The bill accelerates family reunification for certain relatives of parents naturalized under historic statutes by exempting them from visa limits, but does so at the expense of visa availability for other immigrants and with added administrative burden and costs.
Immigrants who are immediate relatives or certain family-preference beneficiaries of parents naturalized under the cited 1940/1990 statutes (and their families) are exempted from numerical visa caps, enabling faster or effectively guaranteed immigrant visas and quicker family reunification.
Other immigrant applicants could face reduced visa availability and longer wait times because exempting these relatives removes slots from existing immigrant categories.
Federal and state agencies (e.g., USCIS/DHS and related state offices) will incur added workload and implementation costs to verify historic naturalizations under the 1940/1990 statutes, which could cause administrative delays for applicants.
Based on analysis of 2 sections of legislative text.
Exempts certain family‑sponsored immigrants whose parent was naturalized under specified wartime/veteran naturalization laws from the worldwide immigrant visa numerical limits.

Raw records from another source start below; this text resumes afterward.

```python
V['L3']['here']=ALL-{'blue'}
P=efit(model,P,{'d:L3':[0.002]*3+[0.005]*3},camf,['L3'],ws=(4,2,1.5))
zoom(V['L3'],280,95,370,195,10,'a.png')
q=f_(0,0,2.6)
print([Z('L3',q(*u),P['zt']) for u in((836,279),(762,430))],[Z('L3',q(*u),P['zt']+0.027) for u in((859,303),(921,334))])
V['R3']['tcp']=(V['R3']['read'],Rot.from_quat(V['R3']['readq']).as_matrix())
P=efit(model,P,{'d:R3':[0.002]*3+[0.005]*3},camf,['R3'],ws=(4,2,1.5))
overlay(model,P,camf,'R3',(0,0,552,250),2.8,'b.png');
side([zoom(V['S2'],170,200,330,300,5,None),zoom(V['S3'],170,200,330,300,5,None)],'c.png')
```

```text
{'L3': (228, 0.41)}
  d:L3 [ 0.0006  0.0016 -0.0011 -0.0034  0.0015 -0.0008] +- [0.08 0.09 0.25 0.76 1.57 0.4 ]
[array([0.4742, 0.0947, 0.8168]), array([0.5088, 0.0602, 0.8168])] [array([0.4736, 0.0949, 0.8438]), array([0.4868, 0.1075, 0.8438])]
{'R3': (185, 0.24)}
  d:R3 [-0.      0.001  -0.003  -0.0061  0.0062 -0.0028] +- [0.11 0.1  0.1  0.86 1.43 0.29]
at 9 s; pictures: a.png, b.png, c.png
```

Introduced February 6, 2025 by Ed Case · Last progress February 6, 2025
Creates a narrow exemption to immigrant visa limits so certain family‑sponsored immigrants are not counted against the worldwide annual numerical cap. The exemption applies to people who qualify as immediate relatives or certain family‑preference beneficiaries when their parent (living or deceased) was naturalized under the specific wartime or veteran naturalization statutes cited in the U.S. Code. The change does not create new categories of family visas or change basic eligibility rules; it only removes those eligible persons from the worldwide immigrant visa numerical limits, which can speed reunification for qualifying families and affect visa allocation and processing at consular posts and immigration agencies.